Sunday, July 24, 2016

Cheeky shrub frog (Philautus procax)


English: Cheeky shrub frog
Binomial: Philautus procax
Sinhala: කම්මුලේ පැල්ලමැති පඳුරු මැඩියා[Kammule pallamathi panduru madiya]

Philautus procax is an endemic species of shrub frogs found in Sri Lankan highlands. The known population of this frog is restricted to the Rakwana Hills of the Eastern Sinharaja. Bearing a white patch between lower margin of the eye and the upper lip is a distinctive character which is the easiest identification method from other amphibians found in the same region. In the described research paper (Manamendra-Arachchi and Pethiyagoda 2005), they have mentioned that the holotype of the species was found in the elevation of 1060m at Morningside Forest Reserve. Above photographed ones were also found in Sooriyakanda area where the elevation is about 1080m above the sea level. Observed place was a closed-canopy cloud forest and there was a small water stream close to the perched shrubs. It is ‘Critically Endangered’ In the IUCN Red List and any activity that changes the environmental conditions of cloud forests might be a threat for the species.

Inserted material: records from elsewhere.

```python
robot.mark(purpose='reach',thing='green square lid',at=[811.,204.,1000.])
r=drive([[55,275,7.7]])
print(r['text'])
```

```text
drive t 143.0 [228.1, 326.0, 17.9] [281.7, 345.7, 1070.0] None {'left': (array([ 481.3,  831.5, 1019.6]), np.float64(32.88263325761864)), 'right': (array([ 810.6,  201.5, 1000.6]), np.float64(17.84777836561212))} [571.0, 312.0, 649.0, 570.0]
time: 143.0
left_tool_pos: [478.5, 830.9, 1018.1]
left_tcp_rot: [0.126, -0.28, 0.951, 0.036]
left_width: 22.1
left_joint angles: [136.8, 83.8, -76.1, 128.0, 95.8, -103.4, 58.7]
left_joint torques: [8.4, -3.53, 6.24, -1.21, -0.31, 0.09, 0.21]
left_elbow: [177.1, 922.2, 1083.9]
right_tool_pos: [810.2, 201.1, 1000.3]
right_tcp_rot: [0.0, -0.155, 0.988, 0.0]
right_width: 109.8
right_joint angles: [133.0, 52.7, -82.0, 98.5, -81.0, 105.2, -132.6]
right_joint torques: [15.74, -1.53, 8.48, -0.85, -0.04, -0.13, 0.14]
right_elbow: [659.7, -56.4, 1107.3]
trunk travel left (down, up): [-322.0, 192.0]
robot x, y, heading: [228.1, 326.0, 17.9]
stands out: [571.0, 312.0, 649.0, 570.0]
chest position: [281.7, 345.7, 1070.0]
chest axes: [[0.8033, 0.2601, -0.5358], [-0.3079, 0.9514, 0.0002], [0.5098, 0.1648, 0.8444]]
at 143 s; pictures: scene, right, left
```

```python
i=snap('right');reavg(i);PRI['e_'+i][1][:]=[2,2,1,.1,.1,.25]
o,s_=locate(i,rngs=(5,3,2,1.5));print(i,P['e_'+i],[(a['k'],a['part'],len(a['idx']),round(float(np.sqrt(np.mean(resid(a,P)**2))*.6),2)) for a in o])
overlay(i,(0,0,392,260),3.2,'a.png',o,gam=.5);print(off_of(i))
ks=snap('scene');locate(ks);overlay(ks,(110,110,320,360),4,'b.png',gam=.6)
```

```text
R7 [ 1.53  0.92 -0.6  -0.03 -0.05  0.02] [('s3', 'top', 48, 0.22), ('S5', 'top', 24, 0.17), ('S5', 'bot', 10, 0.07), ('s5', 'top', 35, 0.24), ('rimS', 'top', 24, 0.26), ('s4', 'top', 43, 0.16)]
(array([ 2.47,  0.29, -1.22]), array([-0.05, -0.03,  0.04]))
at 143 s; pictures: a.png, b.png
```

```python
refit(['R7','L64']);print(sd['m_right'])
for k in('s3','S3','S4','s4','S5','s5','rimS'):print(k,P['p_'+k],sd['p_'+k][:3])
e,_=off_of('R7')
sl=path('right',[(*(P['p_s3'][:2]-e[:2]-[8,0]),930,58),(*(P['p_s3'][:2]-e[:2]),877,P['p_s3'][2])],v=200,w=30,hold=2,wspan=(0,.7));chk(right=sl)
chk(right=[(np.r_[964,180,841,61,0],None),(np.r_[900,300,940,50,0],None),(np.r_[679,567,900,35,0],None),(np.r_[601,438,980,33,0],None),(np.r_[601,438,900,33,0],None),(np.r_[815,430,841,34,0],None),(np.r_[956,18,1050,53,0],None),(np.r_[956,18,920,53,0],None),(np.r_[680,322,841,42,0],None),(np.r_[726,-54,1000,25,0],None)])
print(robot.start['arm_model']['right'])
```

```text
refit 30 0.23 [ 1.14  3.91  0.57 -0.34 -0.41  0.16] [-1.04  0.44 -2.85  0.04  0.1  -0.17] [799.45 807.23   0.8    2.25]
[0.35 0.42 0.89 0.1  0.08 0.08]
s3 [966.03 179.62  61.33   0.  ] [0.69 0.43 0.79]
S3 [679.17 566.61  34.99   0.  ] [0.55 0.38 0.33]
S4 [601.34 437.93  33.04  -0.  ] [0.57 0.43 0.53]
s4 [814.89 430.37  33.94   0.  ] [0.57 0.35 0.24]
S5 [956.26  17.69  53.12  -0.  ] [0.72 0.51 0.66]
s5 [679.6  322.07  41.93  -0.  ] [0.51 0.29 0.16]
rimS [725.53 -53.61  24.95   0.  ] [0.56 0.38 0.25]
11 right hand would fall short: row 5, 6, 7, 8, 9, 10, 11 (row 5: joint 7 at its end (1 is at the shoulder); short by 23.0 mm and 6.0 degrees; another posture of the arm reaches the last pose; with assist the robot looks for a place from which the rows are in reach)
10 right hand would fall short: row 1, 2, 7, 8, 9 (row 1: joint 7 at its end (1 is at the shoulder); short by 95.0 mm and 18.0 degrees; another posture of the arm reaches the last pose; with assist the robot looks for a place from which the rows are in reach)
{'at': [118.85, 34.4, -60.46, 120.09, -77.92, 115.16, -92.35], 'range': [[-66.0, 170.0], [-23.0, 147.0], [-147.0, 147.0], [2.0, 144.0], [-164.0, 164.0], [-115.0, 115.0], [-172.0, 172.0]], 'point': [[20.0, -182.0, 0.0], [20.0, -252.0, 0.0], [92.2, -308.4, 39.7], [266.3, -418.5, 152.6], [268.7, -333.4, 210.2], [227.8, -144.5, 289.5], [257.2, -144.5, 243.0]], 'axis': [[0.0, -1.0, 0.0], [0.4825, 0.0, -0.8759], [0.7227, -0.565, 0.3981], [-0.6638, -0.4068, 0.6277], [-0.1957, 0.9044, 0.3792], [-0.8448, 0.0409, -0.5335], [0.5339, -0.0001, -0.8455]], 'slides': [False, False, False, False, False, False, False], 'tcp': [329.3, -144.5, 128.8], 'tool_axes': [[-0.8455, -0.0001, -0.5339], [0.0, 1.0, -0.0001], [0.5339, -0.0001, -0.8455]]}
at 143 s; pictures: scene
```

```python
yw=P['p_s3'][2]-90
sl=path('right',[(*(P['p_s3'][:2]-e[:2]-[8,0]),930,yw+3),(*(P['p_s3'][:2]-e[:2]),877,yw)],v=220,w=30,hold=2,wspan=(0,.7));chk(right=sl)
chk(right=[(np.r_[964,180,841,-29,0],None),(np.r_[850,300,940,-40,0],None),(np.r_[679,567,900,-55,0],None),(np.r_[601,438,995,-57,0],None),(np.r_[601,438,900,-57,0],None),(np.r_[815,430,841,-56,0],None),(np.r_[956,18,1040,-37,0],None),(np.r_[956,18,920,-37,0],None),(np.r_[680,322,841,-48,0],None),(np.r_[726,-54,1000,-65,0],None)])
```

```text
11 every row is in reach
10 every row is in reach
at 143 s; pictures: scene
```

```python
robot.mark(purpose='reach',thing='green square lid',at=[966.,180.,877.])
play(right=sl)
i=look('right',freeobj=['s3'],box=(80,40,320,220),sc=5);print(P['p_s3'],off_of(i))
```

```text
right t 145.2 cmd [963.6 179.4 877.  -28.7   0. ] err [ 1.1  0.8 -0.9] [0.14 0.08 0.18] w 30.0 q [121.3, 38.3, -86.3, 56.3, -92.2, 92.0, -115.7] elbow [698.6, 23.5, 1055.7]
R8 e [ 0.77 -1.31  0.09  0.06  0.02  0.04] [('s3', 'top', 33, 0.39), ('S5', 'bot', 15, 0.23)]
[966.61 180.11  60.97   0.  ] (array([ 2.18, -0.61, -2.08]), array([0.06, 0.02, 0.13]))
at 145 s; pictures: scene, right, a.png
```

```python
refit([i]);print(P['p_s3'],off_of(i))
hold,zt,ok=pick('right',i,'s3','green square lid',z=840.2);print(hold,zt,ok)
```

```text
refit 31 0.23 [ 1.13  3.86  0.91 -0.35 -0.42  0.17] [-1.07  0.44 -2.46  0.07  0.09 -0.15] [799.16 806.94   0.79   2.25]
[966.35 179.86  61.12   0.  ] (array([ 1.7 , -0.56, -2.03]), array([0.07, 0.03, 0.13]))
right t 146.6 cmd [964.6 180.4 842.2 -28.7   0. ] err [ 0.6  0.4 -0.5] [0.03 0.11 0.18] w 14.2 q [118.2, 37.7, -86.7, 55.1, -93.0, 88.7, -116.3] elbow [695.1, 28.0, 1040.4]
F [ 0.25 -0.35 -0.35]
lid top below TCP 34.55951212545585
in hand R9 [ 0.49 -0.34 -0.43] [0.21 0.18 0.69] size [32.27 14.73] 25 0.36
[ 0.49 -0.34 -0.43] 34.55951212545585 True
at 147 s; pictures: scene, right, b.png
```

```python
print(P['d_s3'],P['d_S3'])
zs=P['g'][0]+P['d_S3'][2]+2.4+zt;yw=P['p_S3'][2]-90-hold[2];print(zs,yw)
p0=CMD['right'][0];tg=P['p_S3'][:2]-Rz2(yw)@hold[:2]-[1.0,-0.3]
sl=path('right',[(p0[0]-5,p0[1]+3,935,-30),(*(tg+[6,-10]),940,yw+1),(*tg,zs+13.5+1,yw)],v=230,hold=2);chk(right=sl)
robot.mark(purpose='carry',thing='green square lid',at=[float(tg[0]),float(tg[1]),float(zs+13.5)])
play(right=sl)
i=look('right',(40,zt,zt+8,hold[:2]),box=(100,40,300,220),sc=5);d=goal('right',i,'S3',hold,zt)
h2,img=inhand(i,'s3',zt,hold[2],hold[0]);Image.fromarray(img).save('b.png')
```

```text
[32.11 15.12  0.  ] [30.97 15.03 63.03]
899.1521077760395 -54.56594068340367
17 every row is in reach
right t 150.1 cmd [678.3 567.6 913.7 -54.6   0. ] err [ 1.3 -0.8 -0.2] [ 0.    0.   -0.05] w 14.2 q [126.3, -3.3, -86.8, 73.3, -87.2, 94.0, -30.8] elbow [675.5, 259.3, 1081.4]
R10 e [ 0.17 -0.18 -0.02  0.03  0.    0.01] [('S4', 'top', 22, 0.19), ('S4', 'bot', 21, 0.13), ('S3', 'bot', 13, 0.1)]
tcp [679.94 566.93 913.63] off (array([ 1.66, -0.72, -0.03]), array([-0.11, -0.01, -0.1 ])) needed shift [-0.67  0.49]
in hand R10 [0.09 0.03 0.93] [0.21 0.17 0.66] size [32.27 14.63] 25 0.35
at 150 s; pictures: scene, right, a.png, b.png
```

  • Manamendra-Arachchi, K., and Pethiyagoda, R. (2005). ''The Sri Lankan shrub-frogs of the genus Philautus Gistel, 1848 (Ranidae: Rhacophorinae), with description of 27 new species.'' Raffles Bulletin of Zoology, Supplement 12, 163-303.
  • The IUCN Red List of Threatened Species(tm) 2015-4 - 
  • Manamendra-Arachchi, K. & R. Pethiyagoda (2006): Sri Lankan amphibians [in Sinhala]. – WHT Publications, Colombo.

Sunday, July 17, 2016

Mahatha helaya

Binomial name: Mahatha helaya

Mahatha helaya is an endemic species of freshwater crabs found in the hill country of Sri Lanka. This crab is only known from its type locality, near Kalupahana in the borders of water streams close to the main Colombo-Haputale road (Bahir and Ng 2005). All the members of the genus Mahatha are endemic to the island and the species name 'helaya' also has a Sinhala meaning, which is a name for an inhabitant of Sri Lanka. In the IUCN Red list, it is 'Critically Endangerd' due to the very limited distribution.
Above photographed specimens were also found very close to the defined type locality, where margins of a roadside stream at Kalupahana. All human activities that change the aquatic environment of river margins will be the main risk for the survival of this species.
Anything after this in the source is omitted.